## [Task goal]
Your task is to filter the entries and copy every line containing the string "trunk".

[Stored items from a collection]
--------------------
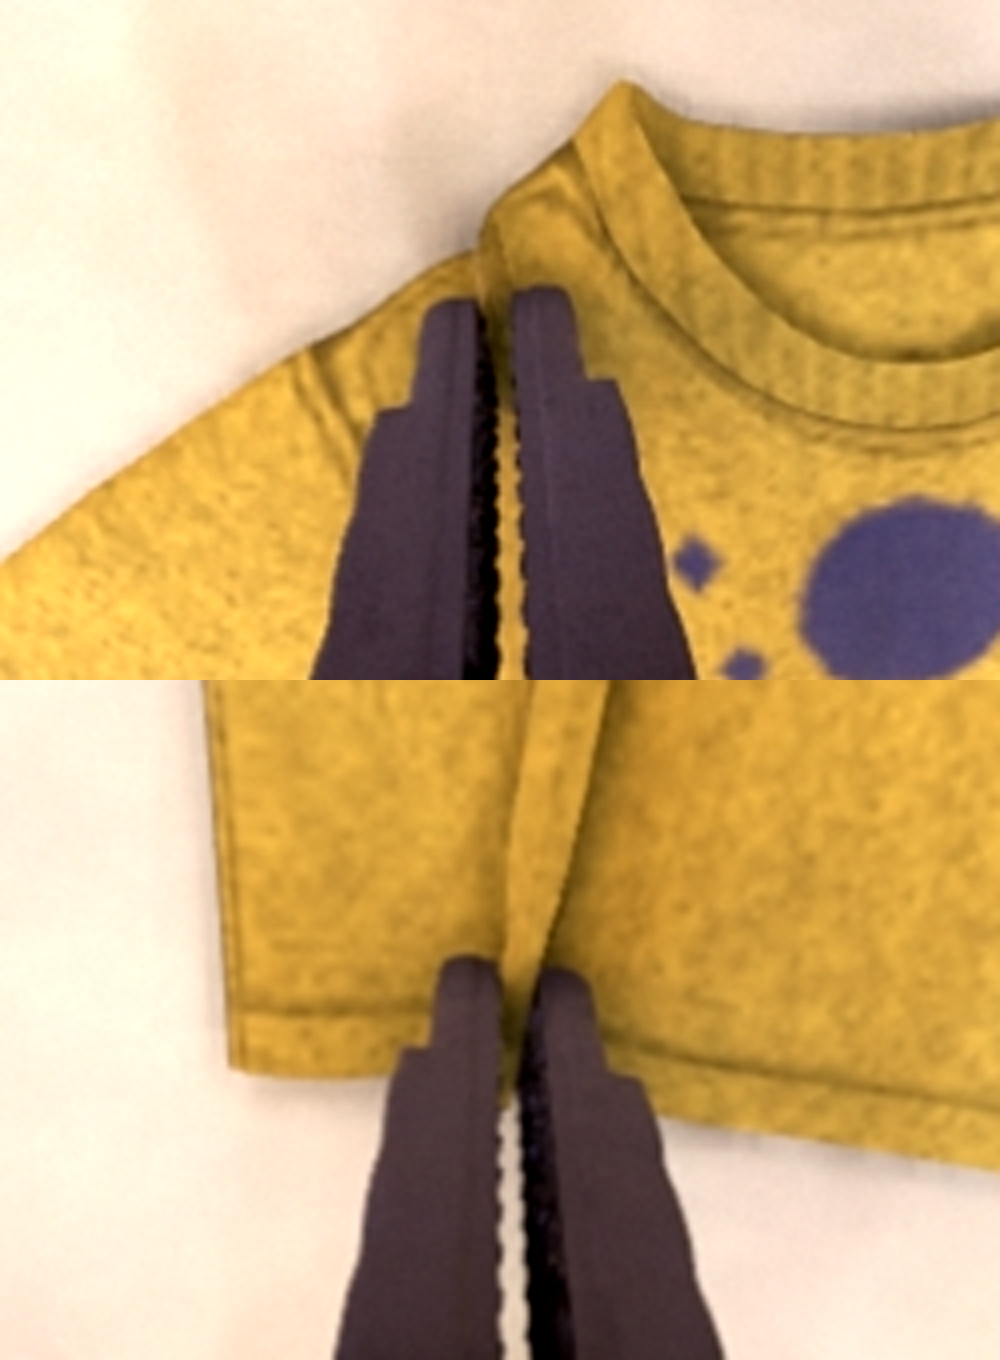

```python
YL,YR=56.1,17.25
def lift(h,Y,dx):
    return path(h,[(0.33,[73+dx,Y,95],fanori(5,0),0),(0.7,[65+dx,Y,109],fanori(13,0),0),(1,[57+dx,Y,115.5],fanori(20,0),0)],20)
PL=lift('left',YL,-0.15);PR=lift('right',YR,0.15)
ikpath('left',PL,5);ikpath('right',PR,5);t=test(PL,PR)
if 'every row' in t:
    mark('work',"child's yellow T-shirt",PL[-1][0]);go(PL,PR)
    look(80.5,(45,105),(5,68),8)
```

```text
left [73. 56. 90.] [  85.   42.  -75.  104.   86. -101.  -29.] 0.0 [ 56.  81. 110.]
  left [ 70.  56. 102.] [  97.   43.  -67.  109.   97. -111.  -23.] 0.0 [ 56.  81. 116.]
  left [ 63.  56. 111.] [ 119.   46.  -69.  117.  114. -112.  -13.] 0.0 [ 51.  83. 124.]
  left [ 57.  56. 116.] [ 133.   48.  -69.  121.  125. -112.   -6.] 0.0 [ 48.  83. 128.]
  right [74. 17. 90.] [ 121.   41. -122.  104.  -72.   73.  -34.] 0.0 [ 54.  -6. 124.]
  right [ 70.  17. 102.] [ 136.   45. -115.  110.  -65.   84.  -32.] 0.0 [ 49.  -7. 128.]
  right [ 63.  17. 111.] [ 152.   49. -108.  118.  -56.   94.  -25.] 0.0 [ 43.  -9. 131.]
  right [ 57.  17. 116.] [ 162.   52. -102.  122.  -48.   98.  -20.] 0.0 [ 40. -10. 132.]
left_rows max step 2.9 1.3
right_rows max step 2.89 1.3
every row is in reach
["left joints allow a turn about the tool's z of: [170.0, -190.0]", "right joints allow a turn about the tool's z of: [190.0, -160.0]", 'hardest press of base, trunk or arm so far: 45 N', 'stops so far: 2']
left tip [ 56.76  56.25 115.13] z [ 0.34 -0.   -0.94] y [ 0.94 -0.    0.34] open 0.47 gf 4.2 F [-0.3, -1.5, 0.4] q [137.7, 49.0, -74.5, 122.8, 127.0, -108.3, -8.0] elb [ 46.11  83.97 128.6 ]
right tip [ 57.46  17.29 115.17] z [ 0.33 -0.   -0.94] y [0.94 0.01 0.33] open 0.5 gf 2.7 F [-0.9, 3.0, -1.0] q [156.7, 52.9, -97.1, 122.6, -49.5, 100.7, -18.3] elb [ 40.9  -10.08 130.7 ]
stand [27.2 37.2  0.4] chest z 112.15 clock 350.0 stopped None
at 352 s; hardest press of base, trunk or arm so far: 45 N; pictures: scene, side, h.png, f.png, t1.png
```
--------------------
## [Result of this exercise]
["left joints allow a turn about the tool's z of: [170.0, -190.0]", "right joints allow a turn about the tool's z of: [190.0, -160.0]", 'hardest press of base, trunk or arm so far: 45 N', 'stops so far: 2']
at 352 s; hardest press of base, trunk or arm so far: 45 N; pictures: scene, side, h.png, f.png, t1.png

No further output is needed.